12.0cm³ of methane and 48cm³ of to oxygen were exploded together.The final volume of gases was measured at room temperature and pressure.Calculate composition of the resulting gaseous mixture
To calculate the composition of the resulting gaseous mixture, we need to determine the ratio of methane to oxygen in the initial gases.

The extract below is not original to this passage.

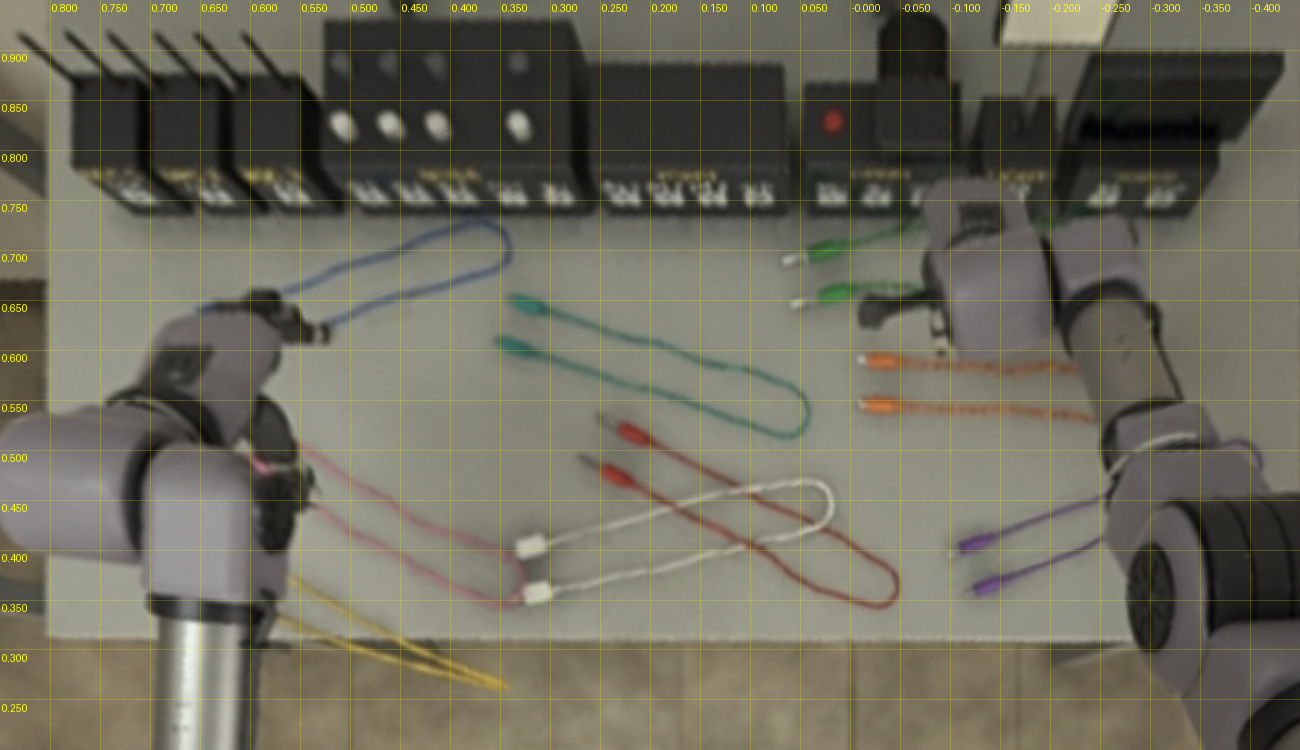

According to the balanced chemical equation for the combustion of methane:
CH₄ + 2O₂ → CO₂ + 2H₂O
From the equation, we can see that one molecule of methane requires 2 molecules of oxygen to react completely and form 1 molecule of carbon dioxide and 2 molecules of water.
Let's convert the initial volumes of methane and oxygen to moles using the ideal gas law equation PV = nRT, where P is the pressure, V is the volume, n is the number of moles, R is the ideal gas constant, and T is the temperature.
Using the given values:
For methane:
V₁ = 12.0 cm³
P₁ = room pressure
T₁ = room temperature
For oxygen:
V₂ = 48.0 cm³
P₂ = room pressure
T₂ = room temperature
We can cancel out the pressure and temperature from the equation, as they are the same for both gases:
V₁/n₁ = V₂/n₂
Solving for n₁:
n₁ = (V₁/V₂) * n₂
Let's assume the final volume of the gaseous mixture is V₃ cm³. From the balanced equation, we know that 1 molecule of methane reacts to form 1 molecule of carbon dioxide and 2 molecules of water. Hence, the volume of carbon dioxide produced will be equal to the initial volume of methane used (12.0 cm³).
So, V₃ = 12.0 cm³ + V₂ cm³
Now, let's substitute the values to calculate the composition of the resulting gaseous mixture.
n₁ = (12.0 cm³ / (12.0 cm³ + 48.0 cm³)) * n₂
= (12.0 / 60.0) * n₂
= 0.2 * n₂
Since the volume of methane used is equal to the volume of carbon dioxide produced, the volume of oxygen used is equal to twice the volume of carbon dioxide produced.
n₂ = V₂ / (2 * V₃)
= 48.0 cm³ / (2 * (12.0 cm³ + 48.0 cm³))
= 48.0 / (2 * 60.0)
= 0.4
n₁ = 0.2 * n₂
= 0.2 * 0.4
= 0.08
Therefore, the composition of the resulting gaseous mixture is approximately 8% methane and 92% oxygen.